Scintillating Stockholm: What Makes This European Capital A Gem

by Shelli

Scandinavia is often described as “land of the midnight sun.” Images may to come to mind of Vikings, long cold winters, and challenging words abounding with strange vowel combinations. Fact or fiction? Let’s tour one Scandinavian city—Stockholm. Visiting Stockholm, an extraordinary destination, builds on both facts……and a bit of fiction.

My Stockholm Backstory

When people know you’re “well traveled” they make assumptions. Rather than ask you, “Have you been to a particular destination” they’ll ask, “How did you like a place?” Lately, that’s been happening with visiting Sweden. People assume I’ve been there, and I have. It’s a destination I never tire of visiting. Stockholm offers much of what I enjoy doing when on holiday!

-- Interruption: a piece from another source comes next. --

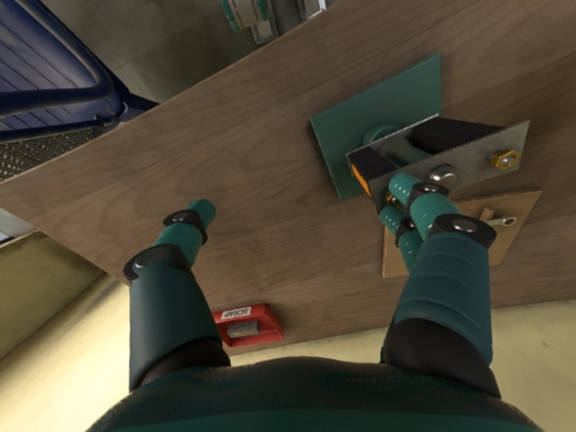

Re-visiting Stockholm was in the planning stages when the pandemic began. Obviously, I put the visit on hold. However, my trip planning was done and my interest in history, culture, and food, never stops!

As I learn, I share, so thought it would be fun to write about some of the fascinating things I learned about Sweden and lead you on this armchair tour of this extraordinary destination. You might just want to add visiting Stockholm to your post-pandemic bucket list of places to visit.

Welcome to Sweden

Sweden takes up much of the Scandinavian Peninsula (shared with Norway). The country was named by the Suiones people, early inhabitants to the region dating back to 100 CE.

Typical of Scandinavian countries, Sweden experiences long winters and short summers. Around 15 percent of Sweden is part of the Arctic Circle. Even so, the chilly climate is cooled by low-pressure winds through the North Atlantic Current.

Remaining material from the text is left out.